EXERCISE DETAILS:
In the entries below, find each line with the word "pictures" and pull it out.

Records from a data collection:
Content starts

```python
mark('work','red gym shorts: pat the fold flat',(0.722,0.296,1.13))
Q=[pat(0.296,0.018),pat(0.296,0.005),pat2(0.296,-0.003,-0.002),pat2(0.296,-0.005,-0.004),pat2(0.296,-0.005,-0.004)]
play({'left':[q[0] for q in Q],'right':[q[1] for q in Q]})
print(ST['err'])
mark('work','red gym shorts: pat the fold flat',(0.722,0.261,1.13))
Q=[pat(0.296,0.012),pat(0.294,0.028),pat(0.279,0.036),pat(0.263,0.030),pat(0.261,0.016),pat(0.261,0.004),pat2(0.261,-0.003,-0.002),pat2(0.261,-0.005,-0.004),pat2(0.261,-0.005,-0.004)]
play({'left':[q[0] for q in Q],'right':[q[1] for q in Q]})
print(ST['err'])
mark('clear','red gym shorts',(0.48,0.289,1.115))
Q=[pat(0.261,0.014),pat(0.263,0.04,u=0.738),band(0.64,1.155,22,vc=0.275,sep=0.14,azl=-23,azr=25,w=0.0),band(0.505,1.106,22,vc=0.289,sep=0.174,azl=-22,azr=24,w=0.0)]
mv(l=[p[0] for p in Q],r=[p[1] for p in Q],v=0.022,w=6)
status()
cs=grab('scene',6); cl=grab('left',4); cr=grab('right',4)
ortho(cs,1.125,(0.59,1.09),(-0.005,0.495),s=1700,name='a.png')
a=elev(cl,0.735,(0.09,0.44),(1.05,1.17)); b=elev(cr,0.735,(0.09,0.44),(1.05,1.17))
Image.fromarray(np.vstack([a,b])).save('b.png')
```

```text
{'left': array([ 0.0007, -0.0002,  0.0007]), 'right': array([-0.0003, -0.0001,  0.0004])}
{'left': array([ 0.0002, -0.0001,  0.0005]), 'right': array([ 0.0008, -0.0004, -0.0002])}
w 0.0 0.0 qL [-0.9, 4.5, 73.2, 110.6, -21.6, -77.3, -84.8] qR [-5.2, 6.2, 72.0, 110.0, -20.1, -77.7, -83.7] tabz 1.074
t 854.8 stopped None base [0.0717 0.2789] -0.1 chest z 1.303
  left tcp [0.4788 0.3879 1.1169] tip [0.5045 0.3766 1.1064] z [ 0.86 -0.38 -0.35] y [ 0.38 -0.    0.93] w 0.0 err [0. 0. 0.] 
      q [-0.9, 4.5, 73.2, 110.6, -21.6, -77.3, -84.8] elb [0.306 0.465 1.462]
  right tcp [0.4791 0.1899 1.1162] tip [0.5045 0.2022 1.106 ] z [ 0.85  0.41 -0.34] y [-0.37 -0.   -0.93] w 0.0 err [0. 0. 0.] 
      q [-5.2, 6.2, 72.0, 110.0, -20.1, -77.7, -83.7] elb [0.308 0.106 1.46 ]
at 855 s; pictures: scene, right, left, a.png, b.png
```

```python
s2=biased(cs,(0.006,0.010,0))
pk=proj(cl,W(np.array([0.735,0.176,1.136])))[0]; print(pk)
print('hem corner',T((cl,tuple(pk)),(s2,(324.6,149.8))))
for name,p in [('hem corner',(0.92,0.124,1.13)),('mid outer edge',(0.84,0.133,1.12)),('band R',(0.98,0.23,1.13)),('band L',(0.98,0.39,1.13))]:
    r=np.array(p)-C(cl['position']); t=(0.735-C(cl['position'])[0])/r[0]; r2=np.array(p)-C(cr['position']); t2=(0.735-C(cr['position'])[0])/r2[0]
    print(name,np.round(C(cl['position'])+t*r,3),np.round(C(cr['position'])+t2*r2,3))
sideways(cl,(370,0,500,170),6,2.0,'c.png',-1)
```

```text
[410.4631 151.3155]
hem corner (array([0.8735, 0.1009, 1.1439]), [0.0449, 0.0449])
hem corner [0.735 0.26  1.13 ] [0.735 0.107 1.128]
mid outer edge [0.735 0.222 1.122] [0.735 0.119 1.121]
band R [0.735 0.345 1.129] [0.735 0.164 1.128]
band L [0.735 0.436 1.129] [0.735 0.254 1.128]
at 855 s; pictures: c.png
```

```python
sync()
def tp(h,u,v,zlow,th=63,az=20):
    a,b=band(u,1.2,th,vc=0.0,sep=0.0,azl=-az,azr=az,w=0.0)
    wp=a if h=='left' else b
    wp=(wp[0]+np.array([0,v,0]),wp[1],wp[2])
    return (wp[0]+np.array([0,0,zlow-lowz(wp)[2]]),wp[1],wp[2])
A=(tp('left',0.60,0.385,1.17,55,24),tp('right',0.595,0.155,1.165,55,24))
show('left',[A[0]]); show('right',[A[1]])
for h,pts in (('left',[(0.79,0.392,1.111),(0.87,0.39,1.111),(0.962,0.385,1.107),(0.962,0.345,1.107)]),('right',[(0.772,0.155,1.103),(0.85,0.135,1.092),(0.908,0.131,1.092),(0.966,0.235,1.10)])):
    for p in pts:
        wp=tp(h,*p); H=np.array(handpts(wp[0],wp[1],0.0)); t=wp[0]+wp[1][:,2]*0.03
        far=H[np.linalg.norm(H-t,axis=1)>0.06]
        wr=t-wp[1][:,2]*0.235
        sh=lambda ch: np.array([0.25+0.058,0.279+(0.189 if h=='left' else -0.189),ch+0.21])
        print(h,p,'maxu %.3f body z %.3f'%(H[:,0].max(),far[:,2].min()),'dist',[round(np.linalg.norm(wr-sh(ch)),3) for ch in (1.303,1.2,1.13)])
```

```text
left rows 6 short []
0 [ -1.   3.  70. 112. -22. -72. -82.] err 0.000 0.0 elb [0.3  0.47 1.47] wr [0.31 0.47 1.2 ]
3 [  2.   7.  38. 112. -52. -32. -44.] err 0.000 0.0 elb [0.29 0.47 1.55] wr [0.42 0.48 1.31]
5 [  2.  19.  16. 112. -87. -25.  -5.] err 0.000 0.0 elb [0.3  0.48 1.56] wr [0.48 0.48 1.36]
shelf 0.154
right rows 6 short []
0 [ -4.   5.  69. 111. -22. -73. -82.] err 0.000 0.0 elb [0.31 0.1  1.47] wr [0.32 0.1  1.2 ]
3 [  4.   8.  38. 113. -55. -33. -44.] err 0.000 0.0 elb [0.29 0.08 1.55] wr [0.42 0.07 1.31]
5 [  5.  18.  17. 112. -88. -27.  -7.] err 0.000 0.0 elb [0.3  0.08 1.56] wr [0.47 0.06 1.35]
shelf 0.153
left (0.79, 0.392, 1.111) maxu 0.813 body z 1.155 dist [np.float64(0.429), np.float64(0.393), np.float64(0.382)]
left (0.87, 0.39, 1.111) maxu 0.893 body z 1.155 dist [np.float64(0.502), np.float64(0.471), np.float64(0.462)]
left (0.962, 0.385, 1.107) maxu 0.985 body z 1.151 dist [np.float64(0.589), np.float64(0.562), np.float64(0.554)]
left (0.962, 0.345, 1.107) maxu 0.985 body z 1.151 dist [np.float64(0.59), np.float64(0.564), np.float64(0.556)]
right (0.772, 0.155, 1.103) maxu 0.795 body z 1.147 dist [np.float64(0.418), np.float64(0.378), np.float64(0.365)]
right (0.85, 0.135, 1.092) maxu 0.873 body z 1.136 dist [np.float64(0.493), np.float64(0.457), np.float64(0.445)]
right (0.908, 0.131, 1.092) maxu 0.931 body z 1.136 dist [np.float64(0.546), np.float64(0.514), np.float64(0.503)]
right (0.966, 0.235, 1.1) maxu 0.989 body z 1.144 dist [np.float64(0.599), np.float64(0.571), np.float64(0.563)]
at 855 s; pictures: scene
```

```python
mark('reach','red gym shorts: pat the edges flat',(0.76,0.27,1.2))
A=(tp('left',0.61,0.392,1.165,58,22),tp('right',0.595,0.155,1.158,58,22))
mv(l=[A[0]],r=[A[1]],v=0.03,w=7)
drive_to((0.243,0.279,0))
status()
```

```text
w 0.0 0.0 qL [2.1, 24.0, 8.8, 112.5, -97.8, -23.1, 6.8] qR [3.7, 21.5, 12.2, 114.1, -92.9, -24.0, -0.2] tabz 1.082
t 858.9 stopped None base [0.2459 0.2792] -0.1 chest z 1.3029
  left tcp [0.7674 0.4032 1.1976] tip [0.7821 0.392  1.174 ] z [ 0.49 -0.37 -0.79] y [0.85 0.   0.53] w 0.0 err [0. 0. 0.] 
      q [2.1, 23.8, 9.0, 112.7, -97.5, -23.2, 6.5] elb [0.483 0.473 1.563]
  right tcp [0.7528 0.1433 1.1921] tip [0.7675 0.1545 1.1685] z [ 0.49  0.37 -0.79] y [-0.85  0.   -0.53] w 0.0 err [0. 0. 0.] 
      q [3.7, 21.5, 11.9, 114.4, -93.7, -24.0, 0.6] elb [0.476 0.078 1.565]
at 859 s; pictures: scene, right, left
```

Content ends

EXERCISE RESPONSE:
at 855 s; pictures: scene, right, left, a.png, b.png
at 855 s; pictures: c.png
at 855 s; pictures: scene
at 859 s; pictures: scene, right, left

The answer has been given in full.